\(\displaystyle \sqrt{x}\left(\frac{dy}{dx}\right) \:= \:\sqrt{1\,-\,y^2}\)
I was able to get this far: \(\displaystyle \L\, \frac{2\sqrt{x}}{dx} \:= \:\frac{\sqrt{1\,-\,y^2}}{dy}\;\;\) ??
It should beSeparate the variables (y to the left and x to the right) and then integrate.
\(\displaystyle 2\sqrt{x}\dfrac{dy}{dx} = \sqrt{(1 - y^2)}\)
Rewritten using 1/2 power.
\(\displaystyle 2(x)^{1/2}\dfrac{dy}{dx} = (1 - y^{2})^{1/2}\)
\(\displaystyle (dx) 2(x)^{1/2}\dfrac{dy}{dx} = (1 - y^{2})^{1/2}(dx)\)
\(\displaystyle 2(x)^{1/2} dy= (1 - y^{2})^{1/2}dx\)
\(\displaystyle (\dfrac{1}{x^{1/2}})2(x)^{1/2}dy= (1 - y^{2})^{1/2}(\dfrac{1}{x^{1/2}})dx\)

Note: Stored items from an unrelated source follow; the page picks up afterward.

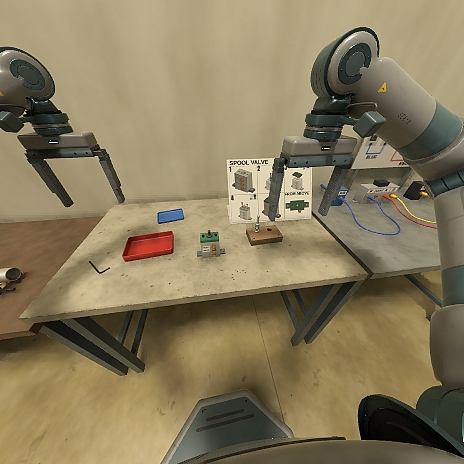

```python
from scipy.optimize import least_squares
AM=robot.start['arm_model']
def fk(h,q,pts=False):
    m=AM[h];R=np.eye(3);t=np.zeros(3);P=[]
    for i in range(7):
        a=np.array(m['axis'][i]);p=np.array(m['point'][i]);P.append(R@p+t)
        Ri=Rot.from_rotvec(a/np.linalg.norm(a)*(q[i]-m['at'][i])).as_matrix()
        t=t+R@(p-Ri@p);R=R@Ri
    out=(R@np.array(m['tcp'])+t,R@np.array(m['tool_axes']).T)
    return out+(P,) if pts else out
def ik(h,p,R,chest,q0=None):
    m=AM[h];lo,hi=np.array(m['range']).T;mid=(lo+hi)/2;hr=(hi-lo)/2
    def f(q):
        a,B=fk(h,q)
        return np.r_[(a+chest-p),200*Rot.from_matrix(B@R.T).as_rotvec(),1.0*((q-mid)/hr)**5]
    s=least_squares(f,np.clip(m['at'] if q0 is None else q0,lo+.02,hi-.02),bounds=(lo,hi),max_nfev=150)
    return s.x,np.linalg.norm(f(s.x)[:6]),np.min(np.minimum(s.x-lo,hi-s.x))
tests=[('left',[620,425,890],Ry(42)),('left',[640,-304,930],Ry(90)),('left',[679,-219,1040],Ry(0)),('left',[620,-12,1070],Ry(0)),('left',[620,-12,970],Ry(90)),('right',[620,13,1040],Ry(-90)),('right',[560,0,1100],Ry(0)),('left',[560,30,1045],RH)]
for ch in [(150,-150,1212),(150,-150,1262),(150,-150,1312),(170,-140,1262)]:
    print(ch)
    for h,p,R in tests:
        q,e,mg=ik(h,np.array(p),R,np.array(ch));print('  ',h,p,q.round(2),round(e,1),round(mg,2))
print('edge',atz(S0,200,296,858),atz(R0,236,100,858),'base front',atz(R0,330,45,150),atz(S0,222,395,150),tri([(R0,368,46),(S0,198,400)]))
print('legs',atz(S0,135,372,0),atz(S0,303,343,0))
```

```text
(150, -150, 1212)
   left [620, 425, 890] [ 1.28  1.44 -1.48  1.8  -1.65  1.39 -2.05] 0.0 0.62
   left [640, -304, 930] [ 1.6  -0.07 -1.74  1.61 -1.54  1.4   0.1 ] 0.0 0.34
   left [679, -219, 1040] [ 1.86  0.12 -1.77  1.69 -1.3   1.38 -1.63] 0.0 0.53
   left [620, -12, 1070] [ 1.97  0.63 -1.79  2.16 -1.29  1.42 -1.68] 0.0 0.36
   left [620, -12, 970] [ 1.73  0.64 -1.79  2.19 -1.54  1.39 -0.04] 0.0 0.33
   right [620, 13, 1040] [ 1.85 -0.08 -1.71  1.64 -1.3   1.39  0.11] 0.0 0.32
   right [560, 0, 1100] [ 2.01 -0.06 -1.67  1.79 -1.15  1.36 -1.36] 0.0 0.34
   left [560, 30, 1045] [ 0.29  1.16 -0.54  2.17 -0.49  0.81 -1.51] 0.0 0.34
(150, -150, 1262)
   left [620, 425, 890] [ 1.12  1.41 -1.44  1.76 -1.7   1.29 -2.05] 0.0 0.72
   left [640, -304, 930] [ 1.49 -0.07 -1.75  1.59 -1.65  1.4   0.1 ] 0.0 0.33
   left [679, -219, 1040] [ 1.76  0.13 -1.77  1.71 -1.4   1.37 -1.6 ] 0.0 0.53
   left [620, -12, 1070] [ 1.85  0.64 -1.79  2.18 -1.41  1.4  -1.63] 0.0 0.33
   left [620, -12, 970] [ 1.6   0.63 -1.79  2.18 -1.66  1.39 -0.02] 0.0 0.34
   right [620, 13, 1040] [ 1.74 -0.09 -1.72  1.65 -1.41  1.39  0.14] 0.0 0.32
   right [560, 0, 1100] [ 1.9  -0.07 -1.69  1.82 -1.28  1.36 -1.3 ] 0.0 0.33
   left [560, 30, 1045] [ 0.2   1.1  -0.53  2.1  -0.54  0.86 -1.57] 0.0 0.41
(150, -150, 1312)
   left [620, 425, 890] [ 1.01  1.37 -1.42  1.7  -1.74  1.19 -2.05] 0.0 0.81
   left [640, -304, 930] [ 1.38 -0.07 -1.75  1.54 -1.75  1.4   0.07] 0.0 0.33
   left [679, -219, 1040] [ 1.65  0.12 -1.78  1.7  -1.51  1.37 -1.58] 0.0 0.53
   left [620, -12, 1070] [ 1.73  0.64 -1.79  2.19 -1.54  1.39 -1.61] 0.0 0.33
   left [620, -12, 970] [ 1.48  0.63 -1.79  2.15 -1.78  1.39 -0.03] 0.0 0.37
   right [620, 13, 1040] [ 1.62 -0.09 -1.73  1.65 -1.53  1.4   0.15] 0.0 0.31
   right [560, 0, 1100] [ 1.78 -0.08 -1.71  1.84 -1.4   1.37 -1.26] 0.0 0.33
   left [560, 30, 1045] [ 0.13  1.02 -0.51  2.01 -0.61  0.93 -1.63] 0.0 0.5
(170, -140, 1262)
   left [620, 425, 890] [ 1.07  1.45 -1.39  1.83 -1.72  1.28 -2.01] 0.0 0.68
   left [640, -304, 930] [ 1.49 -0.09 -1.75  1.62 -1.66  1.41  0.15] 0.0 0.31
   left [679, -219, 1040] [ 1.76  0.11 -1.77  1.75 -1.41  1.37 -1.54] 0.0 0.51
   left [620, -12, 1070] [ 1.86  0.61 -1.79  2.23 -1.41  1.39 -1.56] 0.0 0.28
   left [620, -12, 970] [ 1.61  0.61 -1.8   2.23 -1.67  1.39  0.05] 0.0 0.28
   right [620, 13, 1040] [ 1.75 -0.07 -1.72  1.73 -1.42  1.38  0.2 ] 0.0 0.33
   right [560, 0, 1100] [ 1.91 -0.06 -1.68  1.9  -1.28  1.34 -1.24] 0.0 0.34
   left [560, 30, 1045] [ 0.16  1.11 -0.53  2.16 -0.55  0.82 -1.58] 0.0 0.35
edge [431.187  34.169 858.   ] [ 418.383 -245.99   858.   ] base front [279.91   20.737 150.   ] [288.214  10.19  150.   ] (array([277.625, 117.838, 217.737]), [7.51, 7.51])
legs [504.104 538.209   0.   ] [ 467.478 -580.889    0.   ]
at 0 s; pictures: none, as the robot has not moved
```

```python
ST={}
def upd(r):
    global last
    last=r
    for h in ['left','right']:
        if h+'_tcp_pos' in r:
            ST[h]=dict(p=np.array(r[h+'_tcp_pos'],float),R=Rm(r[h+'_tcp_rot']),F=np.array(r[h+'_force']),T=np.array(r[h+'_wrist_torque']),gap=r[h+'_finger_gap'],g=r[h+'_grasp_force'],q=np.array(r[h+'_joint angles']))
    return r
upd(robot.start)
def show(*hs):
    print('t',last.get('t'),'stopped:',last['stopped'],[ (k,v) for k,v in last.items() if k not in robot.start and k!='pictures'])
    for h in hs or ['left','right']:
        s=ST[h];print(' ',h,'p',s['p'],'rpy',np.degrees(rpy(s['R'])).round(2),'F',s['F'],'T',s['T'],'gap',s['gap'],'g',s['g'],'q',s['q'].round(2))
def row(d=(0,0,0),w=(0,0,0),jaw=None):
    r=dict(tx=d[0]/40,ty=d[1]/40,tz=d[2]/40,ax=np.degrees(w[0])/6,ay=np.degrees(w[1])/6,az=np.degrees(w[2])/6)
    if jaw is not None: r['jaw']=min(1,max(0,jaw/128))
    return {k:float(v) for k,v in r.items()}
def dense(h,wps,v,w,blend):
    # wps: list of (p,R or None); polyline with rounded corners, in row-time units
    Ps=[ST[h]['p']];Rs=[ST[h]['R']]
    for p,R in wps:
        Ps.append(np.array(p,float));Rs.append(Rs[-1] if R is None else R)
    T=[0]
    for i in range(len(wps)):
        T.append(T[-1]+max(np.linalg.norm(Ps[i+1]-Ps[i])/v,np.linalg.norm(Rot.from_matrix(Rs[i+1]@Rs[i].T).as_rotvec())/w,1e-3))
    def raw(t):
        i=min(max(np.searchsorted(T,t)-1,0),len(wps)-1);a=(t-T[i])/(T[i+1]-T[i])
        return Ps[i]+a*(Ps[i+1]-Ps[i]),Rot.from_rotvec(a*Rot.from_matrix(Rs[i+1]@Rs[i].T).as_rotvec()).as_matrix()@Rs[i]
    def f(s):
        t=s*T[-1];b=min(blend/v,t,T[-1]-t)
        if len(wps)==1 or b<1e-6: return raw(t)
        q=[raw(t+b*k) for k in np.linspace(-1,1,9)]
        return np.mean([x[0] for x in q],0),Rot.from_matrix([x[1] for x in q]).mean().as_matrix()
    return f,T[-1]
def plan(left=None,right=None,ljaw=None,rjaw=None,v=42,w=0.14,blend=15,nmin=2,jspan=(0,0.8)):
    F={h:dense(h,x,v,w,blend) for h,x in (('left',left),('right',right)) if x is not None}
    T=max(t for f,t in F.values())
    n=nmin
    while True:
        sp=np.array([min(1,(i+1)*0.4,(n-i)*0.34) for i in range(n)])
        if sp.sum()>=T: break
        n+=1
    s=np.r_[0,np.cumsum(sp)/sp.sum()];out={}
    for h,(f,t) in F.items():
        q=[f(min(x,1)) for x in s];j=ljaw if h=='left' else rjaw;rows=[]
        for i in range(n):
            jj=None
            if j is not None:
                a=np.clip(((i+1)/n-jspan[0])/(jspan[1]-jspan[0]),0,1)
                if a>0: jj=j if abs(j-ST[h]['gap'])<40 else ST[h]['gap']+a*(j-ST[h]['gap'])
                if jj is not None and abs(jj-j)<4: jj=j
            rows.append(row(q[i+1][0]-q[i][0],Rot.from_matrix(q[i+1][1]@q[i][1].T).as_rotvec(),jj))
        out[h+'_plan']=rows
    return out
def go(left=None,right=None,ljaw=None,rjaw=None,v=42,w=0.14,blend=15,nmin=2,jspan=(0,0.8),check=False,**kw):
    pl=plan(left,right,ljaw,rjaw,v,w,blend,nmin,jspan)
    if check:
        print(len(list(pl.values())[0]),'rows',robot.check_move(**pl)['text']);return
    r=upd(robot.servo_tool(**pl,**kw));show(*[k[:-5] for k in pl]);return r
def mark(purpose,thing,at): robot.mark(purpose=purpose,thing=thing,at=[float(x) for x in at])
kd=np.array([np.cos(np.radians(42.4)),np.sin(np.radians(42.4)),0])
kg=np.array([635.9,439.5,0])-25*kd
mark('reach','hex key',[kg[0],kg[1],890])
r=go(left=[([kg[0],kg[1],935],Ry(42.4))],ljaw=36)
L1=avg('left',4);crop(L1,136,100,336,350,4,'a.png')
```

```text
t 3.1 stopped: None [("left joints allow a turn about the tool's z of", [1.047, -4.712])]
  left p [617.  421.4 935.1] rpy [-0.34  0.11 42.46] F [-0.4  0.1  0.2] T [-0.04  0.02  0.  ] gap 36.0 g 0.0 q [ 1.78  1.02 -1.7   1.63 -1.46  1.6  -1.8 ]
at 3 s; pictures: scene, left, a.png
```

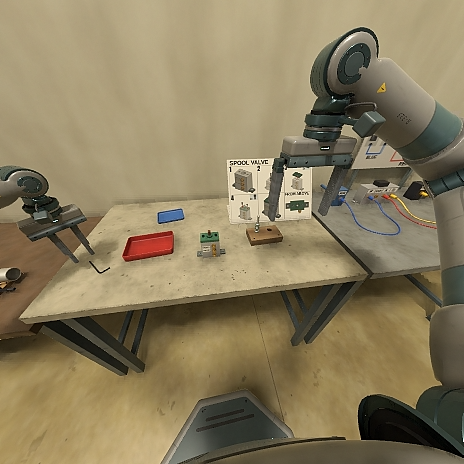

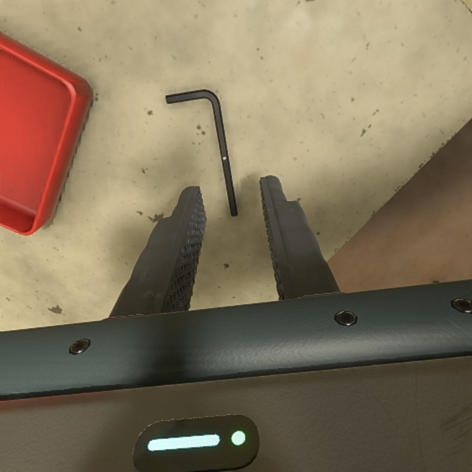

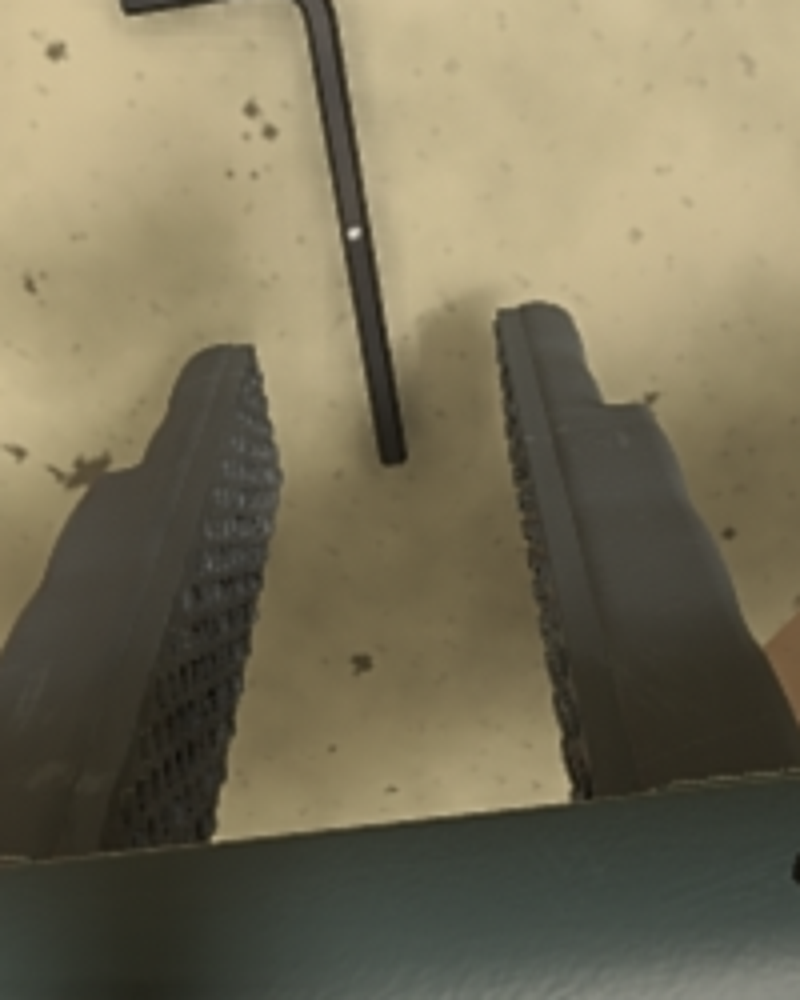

\(\displaystyle 2 dy= (1 - y^{2})^{1/2}(\dfrac{1}{x^{1/2}})dx\)
\(\displaystyle (\dfrac{1}{2})2dy= (1 - y^{2})^{1/2}(\dfrac{1}{x^{1/2}})(\dfrac{1}{2})dx\)
\(\displaystyle dy= (1 - y^{2})^{1/2}(\dfrac{1}{x^{1/2}})(\dfrac{1}{2})dx\)
\(\displaystyle dy= (1^{1/2} - y)(\dfrac{1}{x^{1/2}})(\dfrac{1}{2})dx\)
\(\displaystyle (\dfrac{1}{ (1^{1/2} - y)})dy= (1^{1/2} - y)(\dfrac{1}{x^{1/2}})(\dfrac{1}{2})(\dfrac{1}{ (1^{1/2} - y)})dx\)
\(\displaystyle (\dfrac{1}{ (1^{1/2} - y)})dy =(\dfrac{1}{x^{1/2}})(\dfrac{1}{2})dx\) ................. Incorrect
What now?
It should be
\(\displaystyle \dfrac{dy}{\sqrt{1-y^2}} \ = \ \dfrac{dx}{2\sqrt{x}}\)
Final solution:
y = sin(√x + c)
.
So was my method "a more difficult way" or a wrong way?
I cannot tell whether your method was wrong or not - because you had not finished it.
If you had continued on, without making further mistakes, you would have gotten an incorrect answer - because your intermediate "algebra" was incorrect.